Five Types of Creative Debugging


Debugging experience is an important part of learning how to diagnose and fix problems in software. Learning to debug can be helpful to more than just aspiring software engineers since it usually involves an empirical approach to problem solving. Yet the notion of debugging as empirical problem solving does not fully account for programming experiences which are personally expressive and artistically creative. In this ethnographic study among Scratch communities, I draw attention to five types of creative debugging, only one of which can be explained by engineering-focused models: fixing bugs, finding cheats, making glitches, reaching coherence, and designing by feel.


Across this study, Scratch users demonstrated a wide range of creative responses to bugs. Some students did fix their projects in respect to an established goal. Much of what I observed cannot be easily accounted by this narrow view of debugging. In addition to fixing things, students were finding cheats, making glitches, trying to reach coherence, and designing by feel.

Further ethnography and theory on creative debugging may broaden notions of debugging yet more. Future work should include greater correlation to certain kinds of settings, ages, genders, or learning styles. Discourse analysis of projects and comments on the Scratch website could also yield insights about feedback and debugging. The practices and language surrounding "glitches" are an especially promising area of research.

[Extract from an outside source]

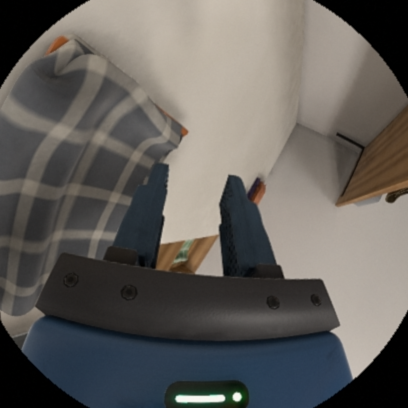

Although we should not make too much of the overlap in terms, "glitch art" is an artistic genre which closely resembles the \x93spazzing\x94 \x93glitches\x94 of Scratch Club. According to Rosa Menkman, glitch art responds to computational accidents with an informed critique on the notion of process. She explains that "glitch artists make use of the accident to \'disfigure\' flow, image and information," to "break from procedural flow" (Menkman, 33-4). Perhaps creative play with glitches is a special opportunity to explore powerful ideas about the nature of process and its limits.

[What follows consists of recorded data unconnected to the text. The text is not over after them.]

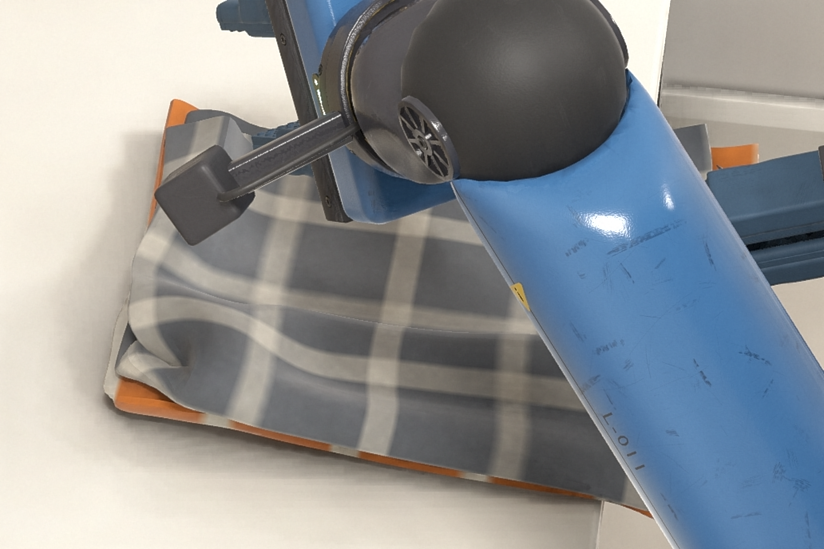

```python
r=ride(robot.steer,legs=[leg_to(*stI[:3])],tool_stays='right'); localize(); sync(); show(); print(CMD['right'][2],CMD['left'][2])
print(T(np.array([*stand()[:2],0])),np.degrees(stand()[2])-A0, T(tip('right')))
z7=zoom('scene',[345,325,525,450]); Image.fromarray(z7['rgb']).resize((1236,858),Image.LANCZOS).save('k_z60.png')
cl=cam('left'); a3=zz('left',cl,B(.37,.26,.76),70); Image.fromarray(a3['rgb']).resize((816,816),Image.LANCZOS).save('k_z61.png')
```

After these initial encounters with two Scratch communities, I now think the notions of debugging held by software engineers are too narrowly defined. Debugging can be a powerful strategy for diagnosing and fixing something which is broken. Yet the learners at Scratch Club and Animation Class applied a broader set of creative responses to bugs than just fixing things. Further research in this area may reveal an even richer range of debugging creativity.